Я смолчал. Была ночь полнолуния. Мы пристали к берегу у «Плакучих Ив». Луна касалась их крон, клонясь к закату, — утро близилось. Как всегда, быстро, легко, Тоня вышла из лодки и, не прощаясь, пошла по аллее вверх, к усадьбе. Туфли она несла в руке. Шорох шагов затих прежде, чем я взялся за весла. Мне было зябко в моей матроске. Звезды гасли в низких густых облаках, но мне не хотелось спешить. Теперь, уже бескорыстно, мне нравилось плыть по реке с фонарем, любимый Гек Финн приходил на память, а вместе с ним и другая, огромная река, которой я никогда не видал, но которая тоже могла быть моей.

Я все же сильно продрог, даже луна канула в тучи, и когда я вышел из сарая, где прятал весла, то припустил к дому почти бегом.
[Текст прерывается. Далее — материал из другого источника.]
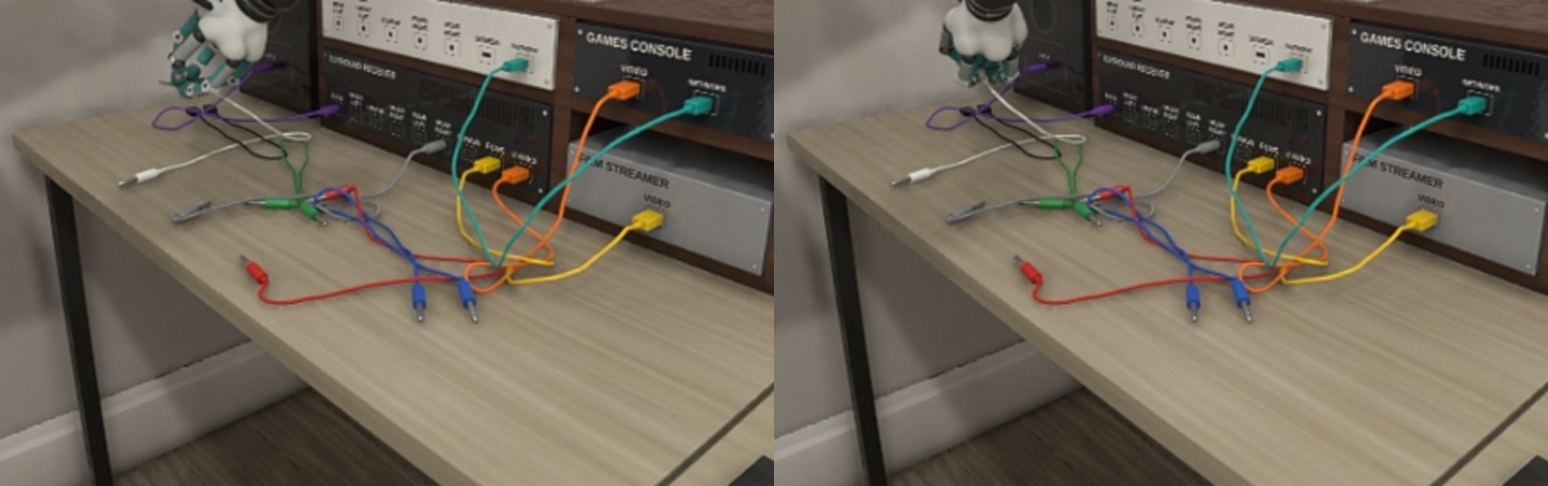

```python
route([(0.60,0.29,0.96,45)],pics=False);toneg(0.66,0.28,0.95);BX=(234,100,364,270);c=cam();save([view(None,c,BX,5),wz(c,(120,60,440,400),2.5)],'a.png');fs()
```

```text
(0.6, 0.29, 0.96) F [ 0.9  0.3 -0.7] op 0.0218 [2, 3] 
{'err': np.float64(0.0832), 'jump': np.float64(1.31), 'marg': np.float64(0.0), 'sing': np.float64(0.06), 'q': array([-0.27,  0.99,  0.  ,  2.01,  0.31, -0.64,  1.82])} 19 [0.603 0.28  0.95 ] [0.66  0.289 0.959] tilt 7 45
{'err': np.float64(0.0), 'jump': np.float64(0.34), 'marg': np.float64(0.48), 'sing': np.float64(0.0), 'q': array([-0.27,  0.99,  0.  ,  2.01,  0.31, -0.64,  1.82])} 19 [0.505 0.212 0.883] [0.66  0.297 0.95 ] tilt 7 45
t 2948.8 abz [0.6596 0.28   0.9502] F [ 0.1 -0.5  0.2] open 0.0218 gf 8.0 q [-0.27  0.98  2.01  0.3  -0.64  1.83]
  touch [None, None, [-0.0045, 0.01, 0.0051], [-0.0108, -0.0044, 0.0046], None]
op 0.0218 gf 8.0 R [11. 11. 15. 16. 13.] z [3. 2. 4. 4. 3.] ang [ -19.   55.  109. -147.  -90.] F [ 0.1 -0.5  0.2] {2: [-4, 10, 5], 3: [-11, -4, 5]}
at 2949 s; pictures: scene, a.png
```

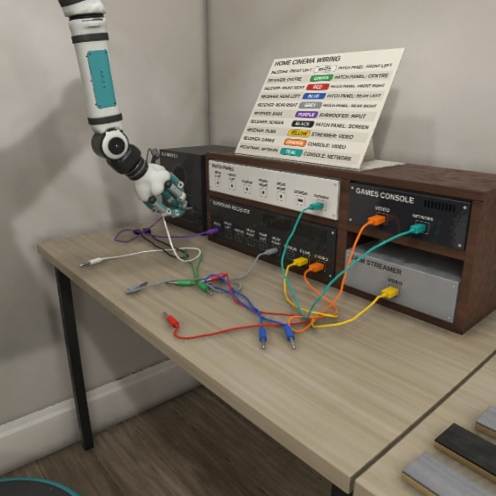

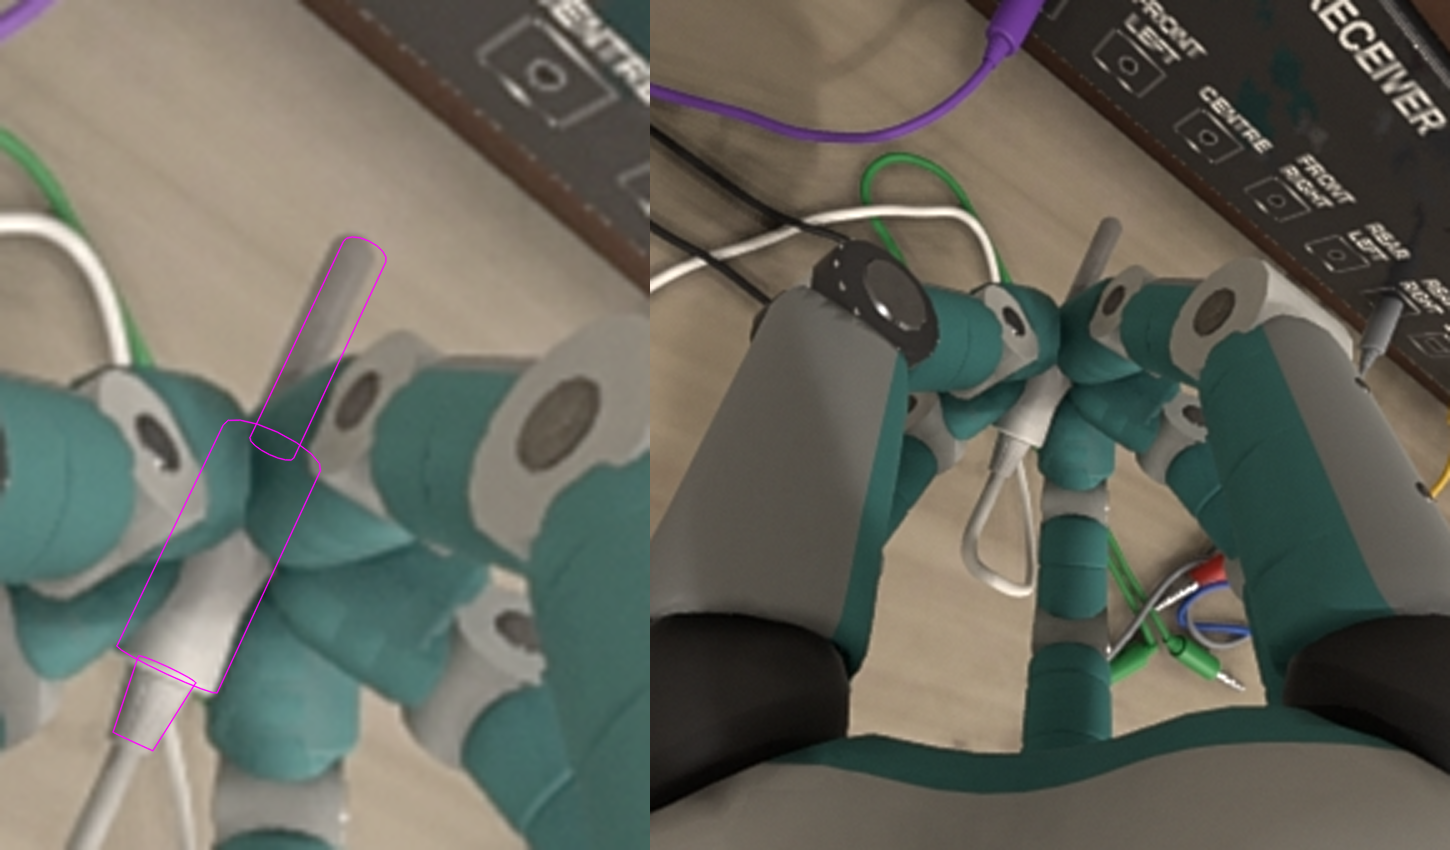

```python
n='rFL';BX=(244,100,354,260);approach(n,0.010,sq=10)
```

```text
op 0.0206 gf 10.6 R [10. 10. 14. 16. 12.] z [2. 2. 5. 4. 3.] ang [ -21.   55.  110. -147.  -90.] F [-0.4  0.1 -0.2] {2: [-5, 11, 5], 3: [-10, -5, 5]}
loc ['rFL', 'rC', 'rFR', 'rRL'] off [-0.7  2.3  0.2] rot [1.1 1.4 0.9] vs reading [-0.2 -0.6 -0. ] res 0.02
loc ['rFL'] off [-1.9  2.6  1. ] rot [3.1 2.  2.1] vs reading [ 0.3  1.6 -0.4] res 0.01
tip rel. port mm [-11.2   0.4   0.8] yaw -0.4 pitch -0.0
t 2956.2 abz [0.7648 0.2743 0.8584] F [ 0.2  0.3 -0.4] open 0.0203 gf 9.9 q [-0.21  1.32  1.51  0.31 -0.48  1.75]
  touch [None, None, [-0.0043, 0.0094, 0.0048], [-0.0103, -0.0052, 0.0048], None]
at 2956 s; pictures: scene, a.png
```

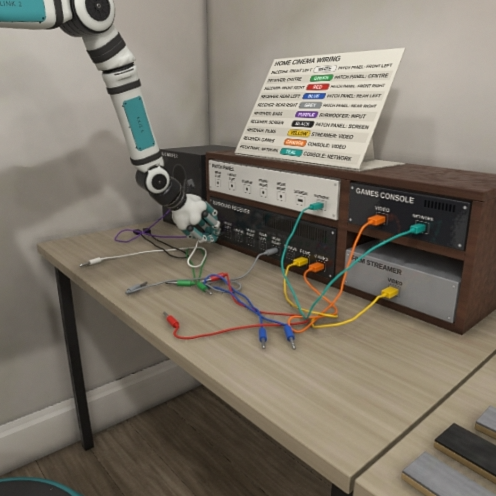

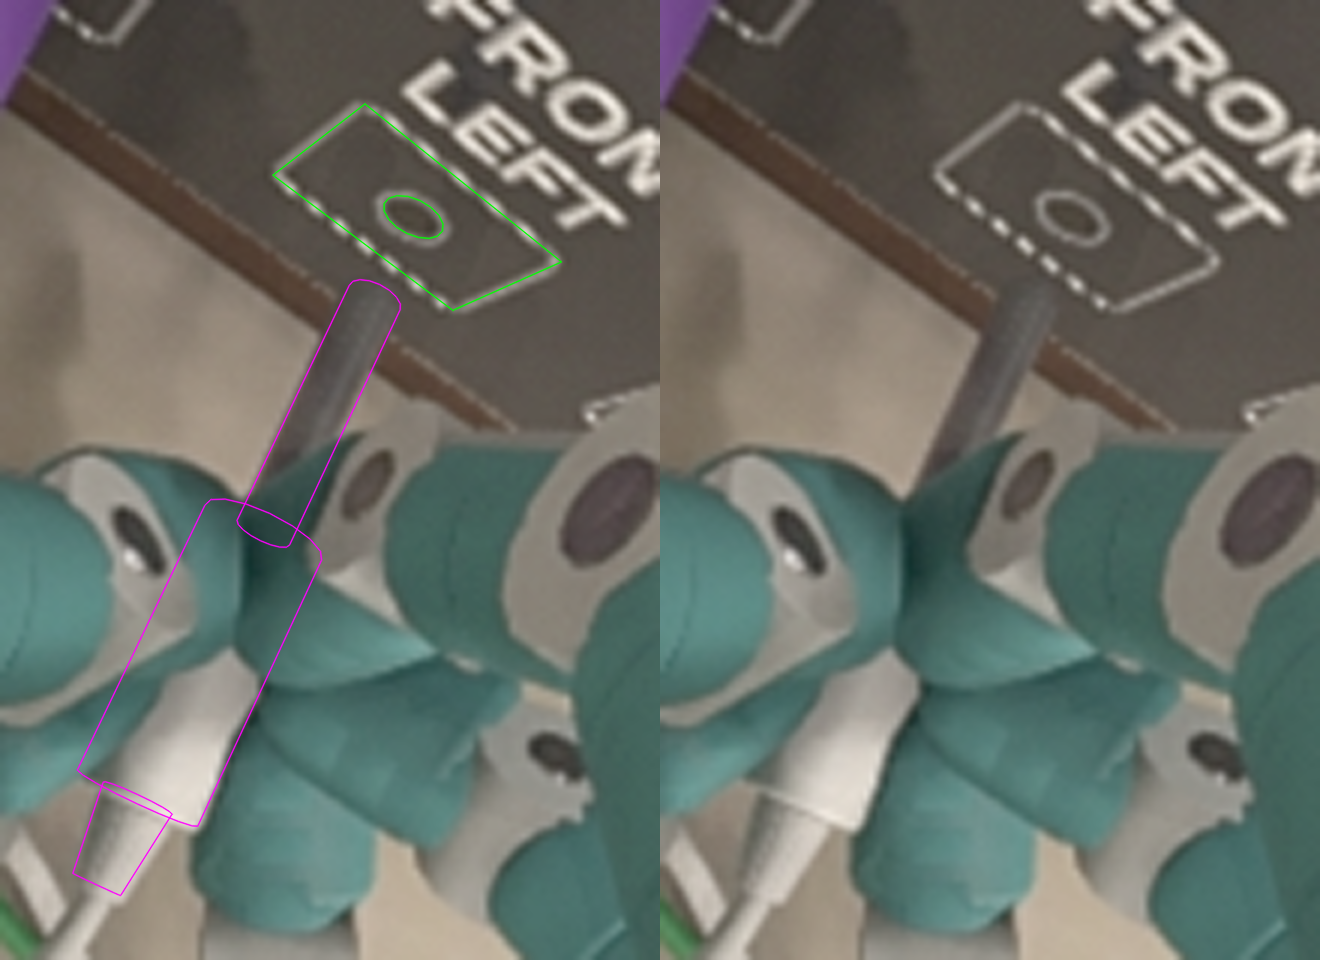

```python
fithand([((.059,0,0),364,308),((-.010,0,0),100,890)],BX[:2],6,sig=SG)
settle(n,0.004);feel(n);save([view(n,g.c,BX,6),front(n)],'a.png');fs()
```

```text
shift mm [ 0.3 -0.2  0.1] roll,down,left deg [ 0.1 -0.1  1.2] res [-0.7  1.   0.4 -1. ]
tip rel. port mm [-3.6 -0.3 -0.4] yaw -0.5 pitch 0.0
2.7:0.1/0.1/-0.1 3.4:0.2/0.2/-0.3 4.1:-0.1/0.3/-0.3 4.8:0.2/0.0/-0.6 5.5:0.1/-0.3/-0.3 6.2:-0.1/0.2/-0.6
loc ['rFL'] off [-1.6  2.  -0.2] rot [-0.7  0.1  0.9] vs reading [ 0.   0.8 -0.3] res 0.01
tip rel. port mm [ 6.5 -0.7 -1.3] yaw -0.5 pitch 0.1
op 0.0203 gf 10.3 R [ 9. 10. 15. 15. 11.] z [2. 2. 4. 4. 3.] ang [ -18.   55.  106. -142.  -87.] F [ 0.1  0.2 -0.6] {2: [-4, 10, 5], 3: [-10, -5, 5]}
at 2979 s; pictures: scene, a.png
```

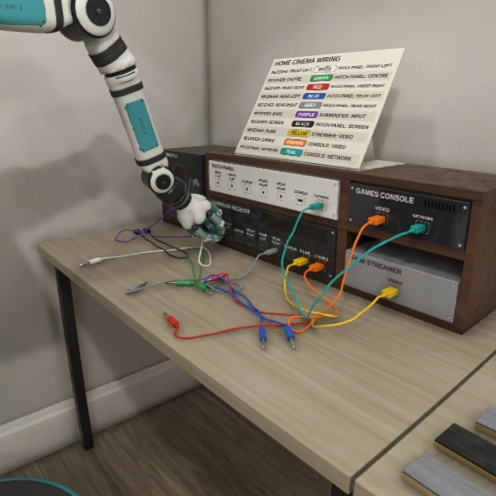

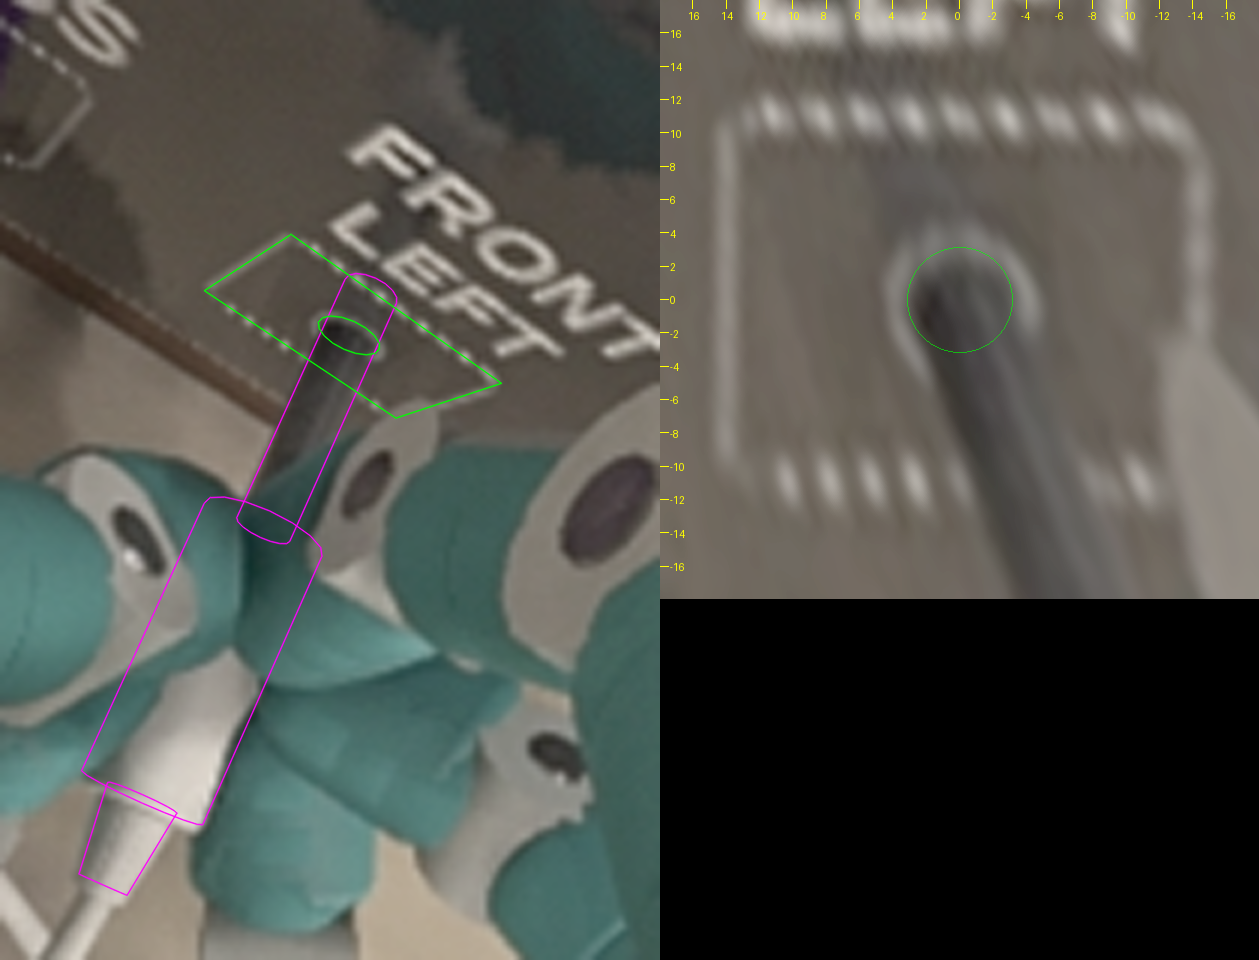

Проснувшись в полдень и взглянув в окно, я решил на миг, что еще не светало. Плотный туман стоял стеной. Дождь барабанил в крышу. Вяло одевшись, я вышел на веранду. Сад чах под дождем, из стоков лилось в чугунные бочки и градусник показывал — впервые в июне и на моей памяти (впрочем, слишком короткой тогда) — только +10.

X

Дед встретил меня известием, что с утра был град. Побило вишню, а огурцы с помидорами он успел прикрыть. Холод — дурной гость в деревне, особенно летом. Наш дом запирался, как корабль в шторм, и дед спешно брал крайние меры. Так и теперь, еще до моего подъема им была растоплена в кухне печь, огромная, как дом Мазепы, с множеством окон, заслонок и отдушин, с вереницей наборных конфорок из колец, каждое из которых вкладывалось в другое — и так до последней крышки, накрывавшей огонь. Печь была построена самим дедом, и сверху, под крышей, был водружен котел, вода из которого, закипев, стекала по трубам в батареи. Так прогревался весь дом. Огонь гудел в топке, как смерч в пустыне, сажа и известь вступали в борьбу, мешаясь на стенках у дымохода, вокруг ниш и под потолком, и все это вместе создавало тот веселый ад, который так мил душе, далекой от хозяйственных хлопот. Любитель жанра здесь легко нашел бы предмет для кисти. Все же, подкладывая бревна в огонь и вороша уголья в подзоле, я не был вполне в ладах со своей совестью. Ведь я первым заметил холод еще ночью — видел, как «чорт украл луну», — но, конечно, не смел об этом и заикнуться.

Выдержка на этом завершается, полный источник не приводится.